Tinian monarch (Monarcha takatsukasae)
Status: Delisted | Critical habitat: none | Listed: 6/2/1970 | Recovery plan: none |
Range: MP(b) ---
SUMMARY
The removal of native forests for sugarcane production prior to World War II and military activities during the war caused the Tinian monarch, a forest bird endemic to Tinian Island, to reach critically low levels. The Tinian monarch adapted well to shrubby vegetation seeded following WWII. After its population reached 39,338 in 1982, the monarch was proposed for downlisting; a continued increase led to the species’ delisting in 1999.
RECOVERY TREND
The Tinian monarch (Monarcha takatsukasae) is a forest bird endemic to the island of Tinian in the Mariana Archipelago [1]. The removal of native forests for sugarcane production prior to World War II and military activities during the war caused the Tinian monarch population to reach critically low levels [1, 2]. The species was listed as endangered in 1970 [1].

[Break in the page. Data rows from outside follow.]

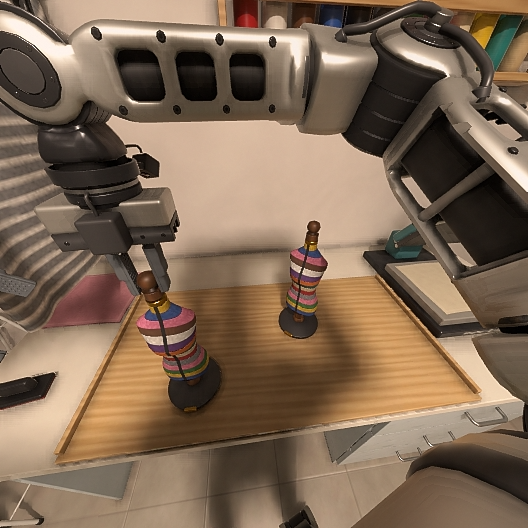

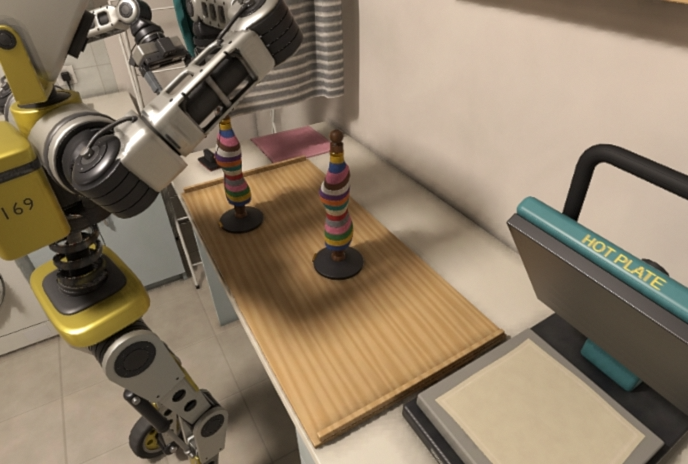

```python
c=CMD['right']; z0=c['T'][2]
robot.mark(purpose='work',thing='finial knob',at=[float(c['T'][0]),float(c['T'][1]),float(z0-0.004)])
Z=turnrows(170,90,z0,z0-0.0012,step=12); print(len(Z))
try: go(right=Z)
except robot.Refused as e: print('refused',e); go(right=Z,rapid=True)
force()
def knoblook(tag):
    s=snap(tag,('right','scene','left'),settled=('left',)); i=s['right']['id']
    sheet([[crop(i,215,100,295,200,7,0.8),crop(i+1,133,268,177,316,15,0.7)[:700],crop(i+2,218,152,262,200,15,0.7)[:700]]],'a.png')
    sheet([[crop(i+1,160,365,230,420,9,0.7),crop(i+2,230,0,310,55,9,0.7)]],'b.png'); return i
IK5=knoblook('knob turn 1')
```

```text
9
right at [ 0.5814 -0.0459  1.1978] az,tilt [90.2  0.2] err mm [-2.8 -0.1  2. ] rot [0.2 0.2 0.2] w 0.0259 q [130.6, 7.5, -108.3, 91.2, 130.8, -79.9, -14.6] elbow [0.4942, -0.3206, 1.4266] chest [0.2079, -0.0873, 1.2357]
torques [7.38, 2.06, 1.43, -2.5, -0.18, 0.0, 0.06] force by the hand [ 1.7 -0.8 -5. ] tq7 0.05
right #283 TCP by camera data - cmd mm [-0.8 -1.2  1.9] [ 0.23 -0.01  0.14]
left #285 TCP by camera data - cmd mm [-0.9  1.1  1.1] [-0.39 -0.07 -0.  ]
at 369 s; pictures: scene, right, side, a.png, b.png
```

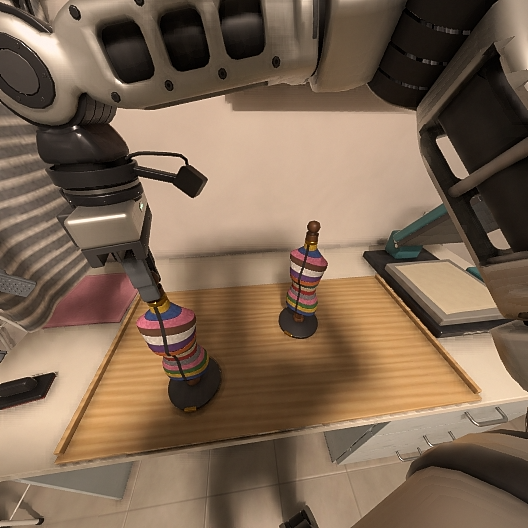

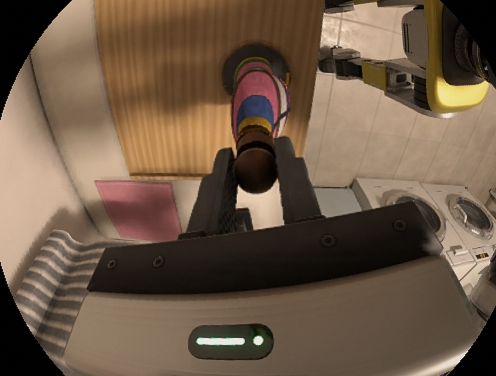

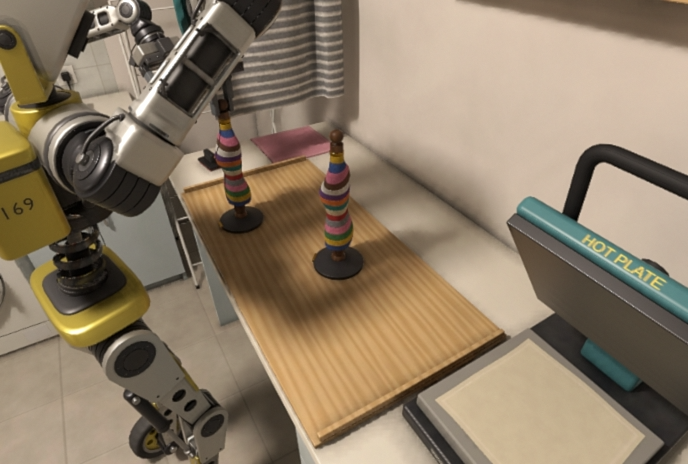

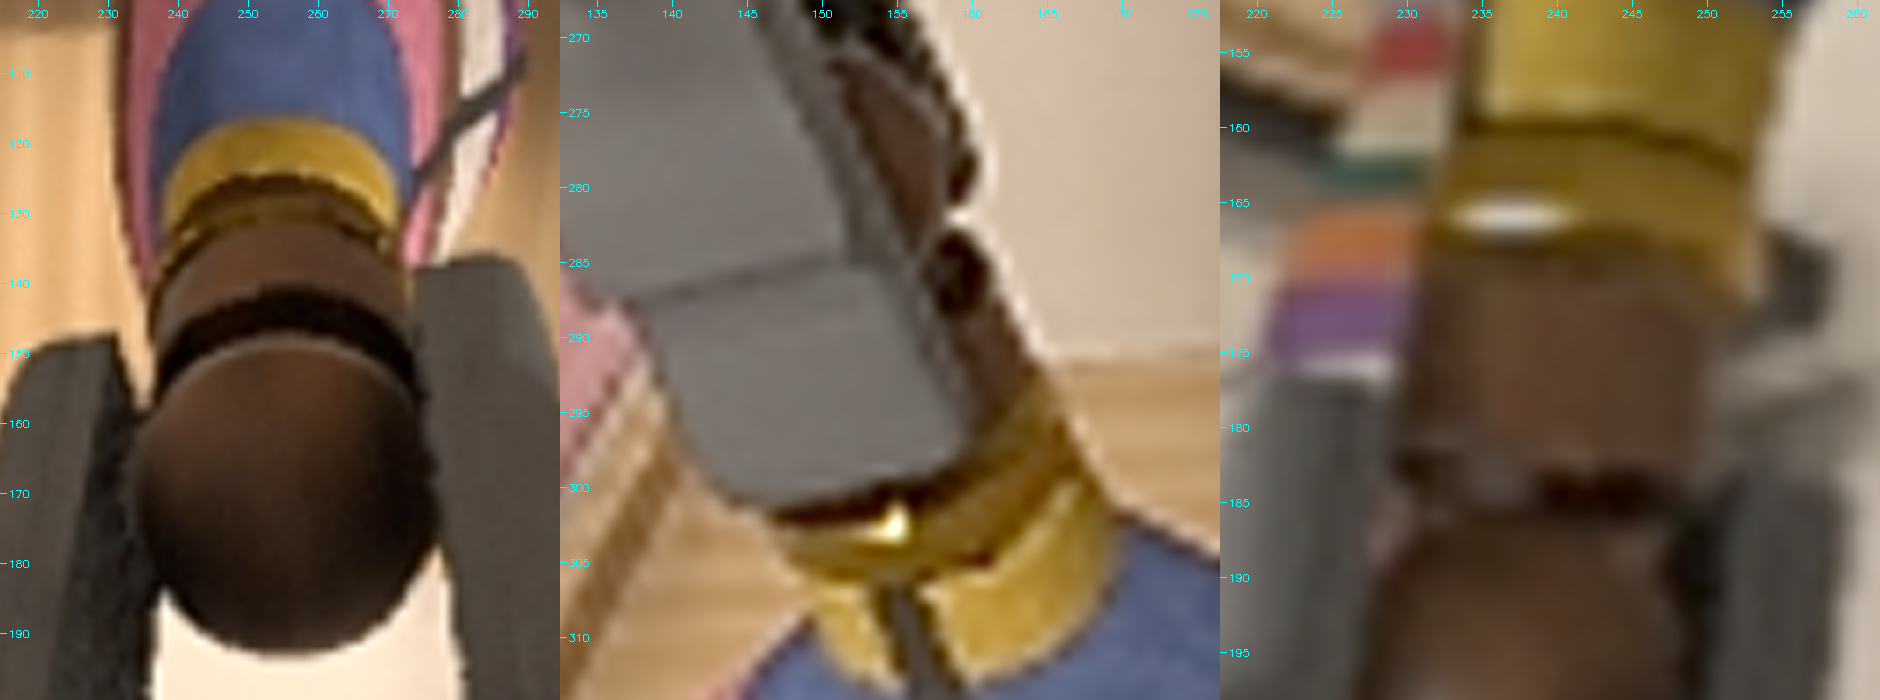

Following the war, the U.S. military seeded much of Tinian with a shrubby legume to which the Tinian monarch adapted well [2]. Surveys conducted in 1982 estimated the Tinian monarch population at 39,338 [1]. This prompted the downlisitng of the monarch to “threatened” in 1987 [1]. In 1994 and 1995, the population was estimated at 52,900 and in 1996, a replication of the 1982 surveys produced an estimate of 55,720 [1]. The 1996 survey also found that forest density had increased indicating that the quality of the monarch’s habitat had improved as well [1]. In 1999 the U.S. Fish and Wildlife Service proposed delisting the Tinian monarch and in 2004 the final rule to delist the species was published [1]. Although current agricultural development is expected to remove some forest habitat, much of the land on Tinian is leased by the U.S. Navy for training, and development in these areas is expected to be minimal [2].
CITATIONS
[1] U.S. Fish and Wildlife Service. 2004. Draft Post-delisting Monitoring Plan for the Tinian Monarch (Monarcha takatsukasae): Notice of Availability. Federal Register December, 13, 2004. (69 FR 72211-72212)
[2] U.S. Fish and Wildlife Service. 1985. Proposal to remove the Tinian Monarch flycatcher from the list of threatened and endangered species. Federal Register November 1, 1985 (50 FR 45632-45633].